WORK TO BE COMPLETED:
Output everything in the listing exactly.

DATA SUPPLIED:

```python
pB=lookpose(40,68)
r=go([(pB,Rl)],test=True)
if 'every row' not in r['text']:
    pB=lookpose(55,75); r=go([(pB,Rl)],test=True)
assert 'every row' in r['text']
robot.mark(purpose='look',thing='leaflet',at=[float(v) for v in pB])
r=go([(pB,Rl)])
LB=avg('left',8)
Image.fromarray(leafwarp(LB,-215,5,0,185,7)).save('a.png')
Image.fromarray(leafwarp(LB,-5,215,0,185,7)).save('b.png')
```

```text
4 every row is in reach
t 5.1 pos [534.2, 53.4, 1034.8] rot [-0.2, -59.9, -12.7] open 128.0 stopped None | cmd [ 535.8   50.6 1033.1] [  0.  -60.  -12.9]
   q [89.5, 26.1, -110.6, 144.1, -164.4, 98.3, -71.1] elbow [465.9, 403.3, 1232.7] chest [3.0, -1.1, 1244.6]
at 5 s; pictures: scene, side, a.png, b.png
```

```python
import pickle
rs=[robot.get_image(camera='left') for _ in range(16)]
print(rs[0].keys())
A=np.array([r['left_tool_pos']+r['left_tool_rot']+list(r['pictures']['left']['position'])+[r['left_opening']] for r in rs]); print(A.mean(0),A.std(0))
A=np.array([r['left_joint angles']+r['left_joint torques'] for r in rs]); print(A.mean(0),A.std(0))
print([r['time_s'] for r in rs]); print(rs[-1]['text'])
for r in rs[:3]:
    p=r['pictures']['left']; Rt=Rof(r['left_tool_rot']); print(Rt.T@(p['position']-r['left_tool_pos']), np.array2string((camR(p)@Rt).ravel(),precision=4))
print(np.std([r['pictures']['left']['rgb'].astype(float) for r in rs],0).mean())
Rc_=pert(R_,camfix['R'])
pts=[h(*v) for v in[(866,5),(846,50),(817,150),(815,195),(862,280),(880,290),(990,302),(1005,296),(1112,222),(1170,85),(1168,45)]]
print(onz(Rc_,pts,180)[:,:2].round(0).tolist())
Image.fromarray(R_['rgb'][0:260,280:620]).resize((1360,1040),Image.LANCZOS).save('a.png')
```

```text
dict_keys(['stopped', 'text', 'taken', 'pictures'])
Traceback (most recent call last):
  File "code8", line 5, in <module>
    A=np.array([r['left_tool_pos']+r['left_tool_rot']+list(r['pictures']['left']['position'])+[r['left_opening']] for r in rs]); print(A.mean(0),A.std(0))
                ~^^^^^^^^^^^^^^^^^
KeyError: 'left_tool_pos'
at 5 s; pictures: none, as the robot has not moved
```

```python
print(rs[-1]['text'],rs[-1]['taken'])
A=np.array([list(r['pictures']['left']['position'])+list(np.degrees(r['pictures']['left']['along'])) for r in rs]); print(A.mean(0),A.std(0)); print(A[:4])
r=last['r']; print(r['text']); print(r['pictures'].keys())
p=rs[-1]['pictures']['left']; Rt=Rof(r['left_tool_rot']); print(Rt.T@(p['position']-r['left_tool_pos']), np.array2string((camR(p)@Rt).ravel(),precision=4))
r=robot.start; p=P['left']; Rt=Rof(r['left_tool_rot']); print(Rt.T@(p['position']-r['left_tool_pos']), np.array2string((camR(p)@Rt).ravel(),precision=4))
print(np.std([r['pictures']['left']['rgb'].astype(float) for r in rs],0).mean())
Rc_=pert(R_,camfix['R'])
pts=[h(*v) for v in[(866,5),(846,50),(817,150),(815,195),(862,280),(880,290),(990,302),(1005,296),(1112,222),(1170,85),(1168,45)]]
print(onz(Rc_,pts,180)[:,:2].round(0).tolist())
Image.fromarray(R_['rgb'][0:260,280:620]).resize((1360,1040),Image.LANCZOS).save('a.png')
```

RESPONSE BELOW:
```python
pB=lookpose(40,68)
r=go([(pB,Rl)],test=True)
if 'every row' not in r['text']:
    pB=lookpose(55,75); r=go([(pB,Rl)],test=True)
assert 'every row' in r['text']
robot.mark(purpose='look',thing='leaflet',at=[float(v) for v in pB])
r=go([(pB,Rl)])
LB=avg('left',8)
Image.fromarray(leafwarp(LB,-215,5,0,185,7)).save('a.png')
Image.fromarray(leafwarp(LB,-5,215,0,185,7)).save('b.png')
```

```text
4 every row is in reach
t 5.1 pos [534.2, 53.4, 1034.8] rot [-0.2, -59.9, -12.7] open 128.0 stopped None | cmd [ 535.8   50.6 1033.1] [  0.  -60.  -12.9]
   q [89.5, 26.1, -110.6, 144.1, -164.4, 98.3, -71.1] elbow [465.9, 403.3, 1232.7] chest [3.0, -1.1, 1244.6]
at 5 s; pictures: scene, side, a.png, b.png
```

```python
import pickle
rs=[robot.get_image(camera='left') for _ in range(16)]
print(rs[0].keys())
A=np.array([r['left_tool_pos']+r['left_tool_rot']+list(r['pictures']['left']['position'])+[r['left_opening']] for r in rs]); print(A.mean(0),A.std(0))
A=np.array([r['left_joint angles']+r['left_joint torques'] for r in rs]); print(A.mean(0),A.std(0))
print([r['time_s'] for r in rs]); print(rs[-1]['text'])
for r in rs[:3]:
    p=r['pictures']['left']; Rt=Rof(r['left_tool_rot']); print(Rt.T@(p['position']-r['left_tool_pos']), np.array2string((camR(p)@Rt).ravel(),precision=4))
print(np.std([r['pictures']['left']['rgb'].astype(float) for r in rs],0).mean())
Rc_=pert(R_,camfix['R'])
pts=[h(*v) for v in[(866,5),(846,50),(817,150),(815,195),(862,280),(880,290),(990,302),(1005,296),(1112,222),(1170,85),(1168,45)]]
print(onz(Rc_,pts,180)[:,:2].round(0).tolist())
Image.fromarray(R_['rgb'][0:260,280:620]).resize((1360,1040),Image.LANCZOS).save('a.png')
```

```text
dict_keys(['stopped', 'text', 'taken', 'pictures'])
Traceback (most recent call last):
  File "code8", line 5, in <module>
    A=np.array([r['left_tool_pos']+r['left_tool_rot']+list(r['pictures']['left']['position'])+[r['left_opening']] for r in rs]); print(A.mean(0),A.std(0))
                ~^^^^^^^^^^^^^^^^^
KeyError: 'left_tool_pos'
at 5 s; pictures: none, as the robot has not moved
```

```python
print(rs[-1]['text'],rs[-1]['taken'])
A=np.array([list(r['pictures']['left']['position'])+list(np.degrees(r['pictures']['left']['along'])) for r in rs]); print(A.mean(0),A.std(0)); print(A[:4])
r=last['r']; print(r['text']); print(r['pictures'].keys())
p=rs[-1]['pictures']['left']; Rt=Rof(r['left_tool_rot']); print(Rt.T@(p['position']-r['left_tool_pos']), np.array2string((camR(p)@Rt).ravel(),precision=4))
r=robot.start; p=P['left']; Rt=Rof(r['left_tool_rot']); print(Rt.T@(p['position']-r['left_tool_pos']), np.array2string((camR(p)@Rt).ravel(),precision=4))
print(np.std([r['pictures']['left']['rgb'].astype(float) for r in rs],0).mean())
Rc_=pert(R_,camfix['R'])
pts=[h(*v) for v in[(866,5),(846,50),(817,150),(815,195),(862,280),(880,290),(990,302),(1005,296),(1112,222),(1170,85),(1168,45)]]
print(onz(Rc_,pts,180)[:,:2].round(0).tolist())
Image.fromarray(R_['rgb'][0:260,280:620]).resize((1360,1040),Image.LANCZOS).save('a.png')
```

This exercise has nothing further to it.